Critical Infrastructure Protection

Recent updates to the Security of Critical Infrastructure (SOCI) Act broaden the definitions of critical infrastructure.

The federal Parliamentary Joint Committee on Intelligence and Security (PJCIS) made fourteen recommendations in its report on the Security of Critical Infrastructure (SOCI) Bill 2020 on 29 September 2021. Getting to that point took 9 months, exacerbated in part by the difficulties of operating during a pandemic. The PJCIS recommended that the SOCI Bill be split in two to ensure that elements considered urgent could be legislated.

Two months after the PJCIS report, parliament passed the Security Legislation Amendment (Critical Infrastructure) Act 2021 (Cth) which amends the Security of Critical Infrastructure Act 2018 (Cth). This reflects stage 1 of the reforms. A second, possibly more contentious bill will need to be considered in 2022, most probably after the next election.

Changes passed on 22 November

Expanded definition of Critical Infrastructure

Significantly expanding the definition of critical infrastructure sectors and assets that are defined as critical. This will create positive security obligations for critical infrastructure assets in a broader range of sectors.  The Home Affairs Department published draft Critical Infrastructure Asset Definitions in April 2021. These are likely to be finalised in the near future.

https://www.homeaffairs.gov.au/reports-and-pubs/files/critical-infrastructure-asset-definition-rules-paper.pdf More entities providing information to the Register of

More reporting to government

More organisations being defined as critical infrastructure in turn expands the number of reporting entities (entities with effective control) required to provide information for the government to collect in its Register of Critical Infrastructure Assets.

The government has said “The register is designed to improve knowledge so that the Government can proactively assess national security risks related to an asset, and mitigations can be put in place where necessary.

https://www.homeaffairs.gov.au/about-us/our-portfolios/national-security/security-coordination/register-of-critical-infrastructure-assets

Mandatory Notification of Cyber Security Incidents

Organisations that are responsible for “critical infrastructure assets” must now report cyber security incidents affecting those assets to the Australian Signals Directorate (ASD), with the aim of facilitating the development of an aggregated threat picture and more completed understanding of cyber security risks to critical infrastructure, and to enable proactive and reactive cyber response options.

Penalties of up to $55,500 (250 penalty units) are possible outcomes for breaches.

Government assistance and intervention measures

The government expressed this aspect as being the most urgent, but it is also those which generated significant concerns by industry during the inquiry.  These controversial changes give government a wide power to direct an entity to gather information and take certain actions, or to authorise ASD to intervene in response to cyber-attacks as a “last resort”.

In October 2021, the Australian Information Industry Association and the Information Technology Industry Council wrote to the government with concerns that the legislation is “highly problematic” and would set a “troubling global precedent’. 

The government reportedly responded that the changes were similar to fire codes and regulations and likened the ASD’s role to a firebrigade

This seems to be an oversimplification. Critical infrastructure owners and operators use diverse hardware and software to deliver their services. The idea that ASD, as skilled as it is, could just ride into an organisation in crisis and save the day seems more the stuff of Hollywood than reality. The liability to the government if they stuff it up would seem to be very significant. Other considerations continue to be:

  • adequate funding to do this work. ASD will likely be further stretched by this role expansion and Finance won’t be keen to fund it; and
  • a structural question,  if ASD is to be Australia’s Critical Infrastructure cyber firebrigade, does its stated mission “defend Australia from global threats and help advance Australia’s national interests” still work.

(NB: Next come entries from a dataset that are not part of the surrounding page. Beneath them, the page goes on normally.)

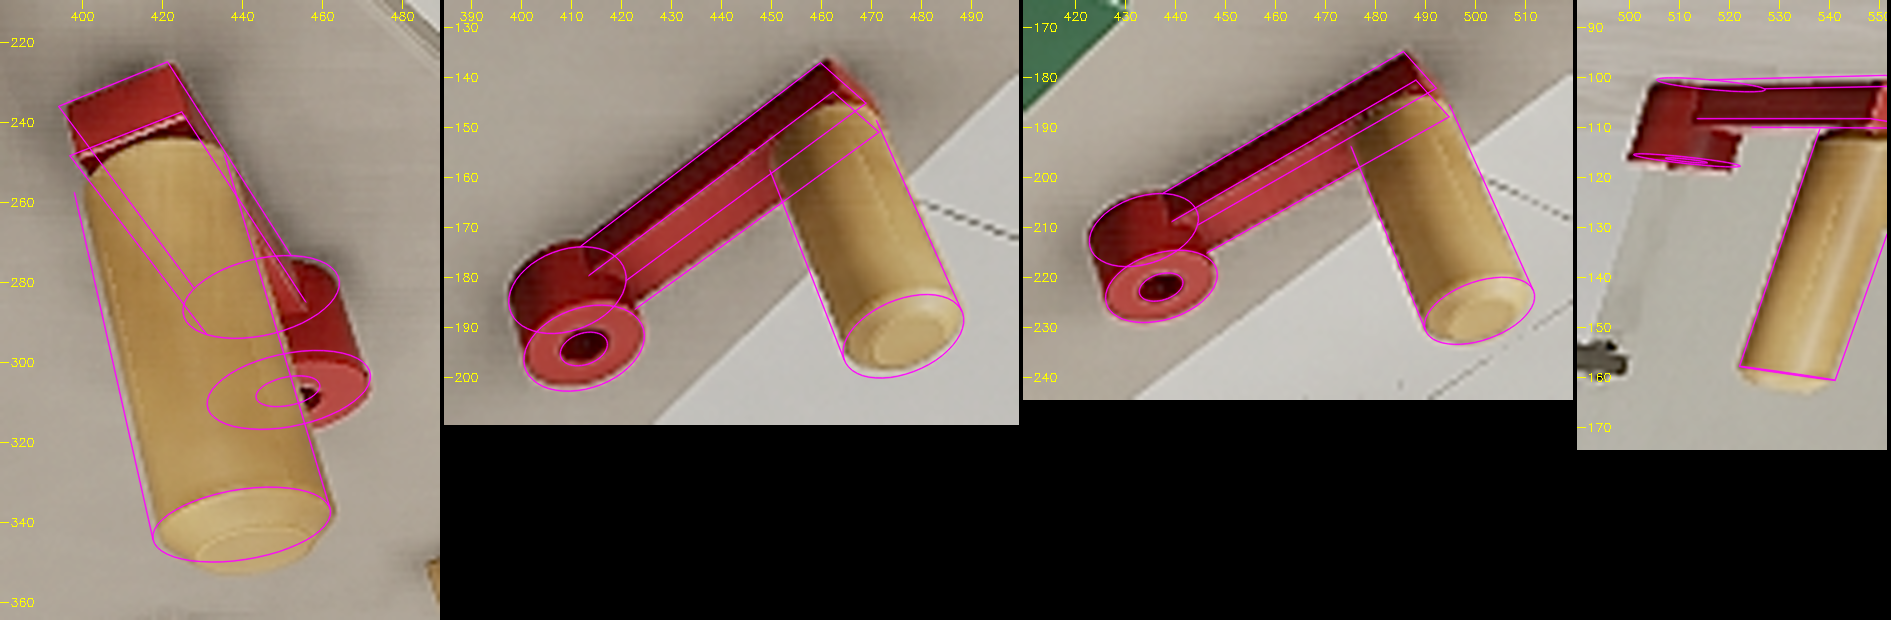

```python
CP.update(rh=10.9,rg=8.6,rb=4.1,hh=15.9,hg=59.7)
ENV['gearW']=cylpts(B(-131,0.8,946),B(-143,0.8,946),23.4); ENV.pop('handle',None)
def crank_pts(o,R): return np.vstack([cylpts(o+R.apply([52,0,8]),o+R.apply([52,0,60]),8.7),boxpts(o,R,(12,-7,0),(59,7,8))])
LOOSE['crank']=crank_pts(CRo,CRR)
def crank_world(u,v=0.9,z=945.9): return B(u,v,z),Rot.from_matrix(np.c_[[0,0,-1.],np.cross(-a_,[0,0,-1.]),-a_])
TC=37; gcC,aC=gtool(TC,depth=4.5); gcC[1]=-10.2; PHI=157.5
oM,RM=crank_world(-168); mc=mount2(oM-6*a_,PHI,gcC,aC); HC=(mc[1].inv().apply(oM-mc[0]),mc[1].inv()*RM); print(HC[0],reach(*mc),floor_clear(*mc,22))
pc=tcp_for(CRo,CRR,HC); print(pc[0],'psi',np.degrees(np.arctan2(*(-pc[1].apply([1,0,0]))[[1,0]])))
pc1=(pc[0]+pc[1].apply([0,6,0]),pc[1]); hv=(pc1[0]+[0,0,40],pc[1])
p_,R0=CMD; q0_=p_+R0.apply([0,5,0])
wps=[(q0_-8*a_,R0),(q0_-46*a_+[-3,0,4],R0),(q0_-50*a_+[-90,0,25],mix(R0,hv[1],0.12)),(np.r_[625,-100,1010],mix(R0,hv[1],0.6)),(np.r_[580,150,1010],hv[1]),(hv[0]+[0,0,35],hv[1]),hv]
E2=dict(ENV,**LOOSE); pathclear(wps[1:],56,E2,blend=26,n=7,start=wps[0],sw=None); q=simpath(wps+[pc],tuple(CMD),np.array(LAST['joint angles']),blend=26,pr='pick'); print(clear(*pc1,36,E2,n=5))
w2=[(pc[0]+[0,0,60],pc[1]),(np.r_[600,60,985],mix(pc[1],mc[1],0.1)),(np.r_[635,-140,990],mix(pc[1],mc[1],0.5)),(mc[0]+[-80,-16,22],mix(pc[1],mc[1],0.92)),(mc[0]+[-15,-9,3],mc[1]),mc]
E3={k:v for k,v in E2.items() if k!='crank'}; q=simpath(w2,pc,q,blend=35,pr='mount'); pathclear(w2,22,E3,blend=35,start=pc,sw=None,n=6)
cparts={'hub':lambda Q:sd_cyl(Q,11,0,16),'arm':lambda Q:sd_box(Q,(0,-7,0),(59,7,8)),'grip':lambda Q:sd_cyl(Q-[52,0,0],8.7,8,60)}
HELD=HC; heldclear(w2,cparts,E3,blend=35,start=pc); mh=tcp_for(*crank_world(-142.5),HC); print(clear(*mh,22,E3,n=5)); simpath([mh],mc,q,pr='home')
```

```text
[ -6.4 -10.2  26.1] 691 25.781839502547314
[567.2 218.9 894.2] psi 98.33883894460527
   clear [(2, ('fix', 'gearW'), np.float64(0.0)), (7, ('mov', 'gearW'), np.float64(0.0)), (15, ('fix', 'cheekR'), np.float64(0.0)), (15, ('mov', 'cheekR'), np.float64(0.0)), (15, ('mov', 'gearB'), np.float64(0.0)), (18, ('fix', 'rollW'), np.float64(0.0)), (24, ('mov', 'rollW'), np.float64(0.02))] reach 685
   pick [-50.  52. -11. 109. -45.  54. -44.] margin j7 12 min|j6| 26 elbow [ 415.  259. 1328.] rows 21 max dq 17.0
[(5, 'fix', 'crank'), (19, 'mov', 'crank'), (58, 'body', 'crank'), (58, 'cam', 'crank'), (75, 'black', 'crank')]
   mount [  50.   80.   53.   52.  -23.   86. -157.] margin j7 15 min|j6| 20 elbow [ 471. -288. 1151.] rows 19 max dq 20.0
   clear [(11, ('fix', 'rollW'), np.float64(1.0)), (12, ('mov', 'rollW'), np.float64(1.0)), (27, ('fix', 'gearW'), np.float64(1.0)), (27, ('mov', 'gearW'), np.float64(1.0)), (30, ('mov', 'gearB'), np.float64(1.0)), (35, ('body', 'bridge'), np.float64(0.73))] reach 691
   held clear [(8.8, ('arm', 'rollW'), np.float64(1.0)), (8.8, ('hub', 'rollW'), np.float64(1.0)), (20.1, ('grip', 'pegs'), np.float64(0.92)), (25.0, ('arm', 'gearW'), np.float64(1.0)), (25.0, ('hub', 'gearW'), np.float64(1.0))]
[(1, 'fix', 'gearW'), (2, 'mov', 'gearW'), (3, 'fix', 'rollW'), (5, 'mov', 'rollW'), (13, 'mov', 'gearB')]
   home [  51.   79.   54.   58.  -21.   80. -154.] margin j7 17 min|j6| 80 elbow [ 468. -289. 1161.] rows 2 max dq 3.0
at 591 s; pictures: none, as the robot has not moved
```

The submissions to the PJCIS are mostly public – https://www.aph.gov.au/Parliamentary_Business/Committees/Joint/Intelligence_and_Security/SOCI/Submissions

The submission from Atlassian is well thought out. They have published a blogpost 8 questions we think should be answered before regulating technology  which is worth considering.

CC Worldbank photo collection

What’s next?

The PJCIS recommended Bill Two be postponed due to the current uncertainty as to the application and requirements of the positive security obligations. The precise requirements were due to be prescribed in ‘sector-specific rules’, however these are yet to be developed.

The outstanding aspects are:

  • the obligation to adopt and maintain risk management programs – An all-hazards approach;
  • the declarations of systems of national significance; and
  • the development of enhanced cyber security obligations which are to be defined in delegated legislation. In this regard the PJCIS recognised that the current lack of certainty in relation to these aspects of the regulation creates the spectre of an unknown regulatory burden.

It seems unlikely that these aspects will get much attention until after the next Australian federal election due sometime before end May 2022.